Por tanto, así ha dicho Jehová el Señor: Por cuanto vosotros habéis hablado
vanidad, y habéis visto mentira, por tanto, he aquí yo estoy contra vosotros, dice
Jehová el Señor. Estará mi mano contra los profetas que ven vanidad y adivinan
mentira; no estarán en la congregación de mi pueblo, ni serán inscritos en el
libro de la casa de Israel, ni a la tierra de Israel volverán; y sabréis que yo soy
Jehová el Señor". (Ezequiel 13.3, 6–9)
El tema de estos pasajes es inequívoco: Dios aborrece a los que tergiversan
su Palabra o hablan mentira en su nombre. El Nuevo Testamento responde a
los falsos profetas con la misma severidad (cp. 1 Timoteo 6.3–5; 2 Timoteo
3.1–9; 1 Juan 4.1–3; 2 Juan 7–11). Dios no tolera a los que falsifican la revelación
divina. Es un delito que él trata personalmente y su castigo es rápido y
mortal. Sabotear la verdad bíblica de alguna manera, añadiéndole o restándole,
o mezclándola con el error, es invitar a la ira divina (Gálatas 1.9; 2 Juan
9–11). Cualquier distorsión de la Palabra es una afrenta contra la Trinidad y,
en especial, contra el Espíritu de Dios a causa de su íntima relación con las
Escrituras.
Martín Lutero lo expresó de esta manera: «Cada vez que escuche a alguien
presumir que ha recibido algo por inspiración del Espíritu Santo y esto no tiene
ningún fundamento en la Palabra de Dios, no importa lo que sea, dígale que es la
obra del diablo». Y en otro lugar dijo: «Lo que no tiene su origen en las Escrituras
es sin duda del mismo diablo».
En el resto de este capítulo, ya que consideramos el verdadero ministerio del
Espíritu Santo, vamos a tratar tres facetas de su obra en y por medio de las Escrituras:
inspiración, iluminación y capacitación.
El Espíritu Santo inspiró las Escrituras
Dentro de la Trinidad, el Espíritu Santo actúa como el agente divino de transmisión
y comunicación. Él es el Autor divino de las Escrituras, mediante el cual
Dios reveló su verdad (1 Corintios 2.10). Aunque el Espíritu trabajó por medio
de muchos escritores humanos, el mensaje resultante es enteramente suyo. Es la
Palabra perfecta y pura de Dios.
El proceso por el cual el Espíritu Santo transmitió la verdad divina a través de
agentes humanos se llama inspiración. El apóstol Pedro nos da una idea de ese proceso
en 2 Pedro 1.20–21: «Ninguna profecía de la Escritura es de interpretación privada,
porque nunca la profecía fue traída por voluntad humana, sino que los santos hombres
de Dios hablaron siendo inspirados por el Espíritu Santo». El punto de vista de Pedro
es que la Biblia no es una colección falible de conocimientos humanos, sino que consiste
en la perfecta revelación de Dios mismo, ya que el Espíritu Santo obró a través de
hombres de Dios para comunicar la verdad divina. La palabra interpretación traduce el
término griego epilusis, que habla de algo que se libera o se envía. Pedro quiere decir
que ninguna profecía de las Escrituras surgió o se originó a partir de las reflexiones
privadas de los hombres, no fue producto de la iniciativa o la voluntad humanas, sino
el resultado de la obra sobrenatural del Espíritu por medio de santos hombres de Dios.

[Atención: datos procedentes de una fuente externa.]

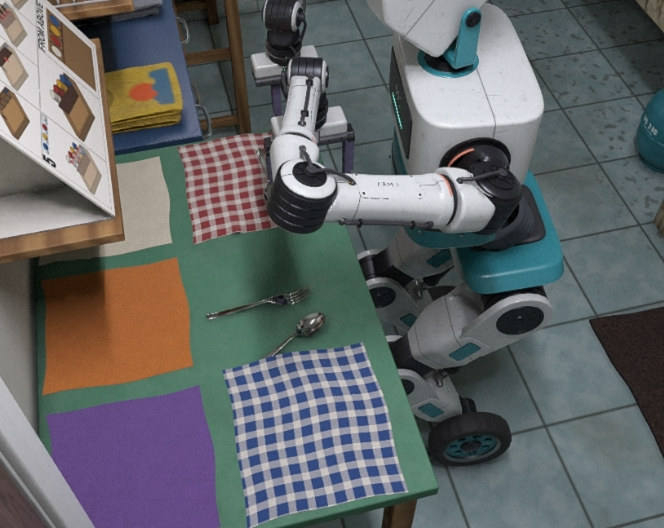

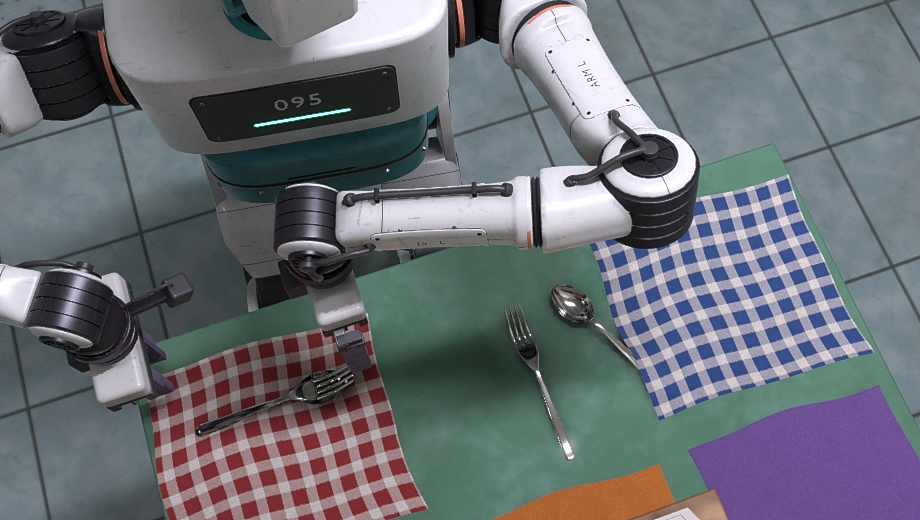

A medida que estos hombres de Dios eran guiados por el Espíritu Santo, él supervisó
sus palabras y las utilizó para producir las Escrituras. Al igual que un barco es
arrastrado por el viento para llegar a su destino final, los autores humanos de las Escrituras
fueron inspirados por el Espíritu de Dios para comunicar exactamente lo que él
deseaba. En ese proceso, el Espíritu llenó sus mentes, almas y corazones con la verdad
divina, mezclándola de manera soberana y sobrenatural con sus estilos únicos, vocabularios
y experiencias, y guiándolos para producir un resultado inerrante y perfecto.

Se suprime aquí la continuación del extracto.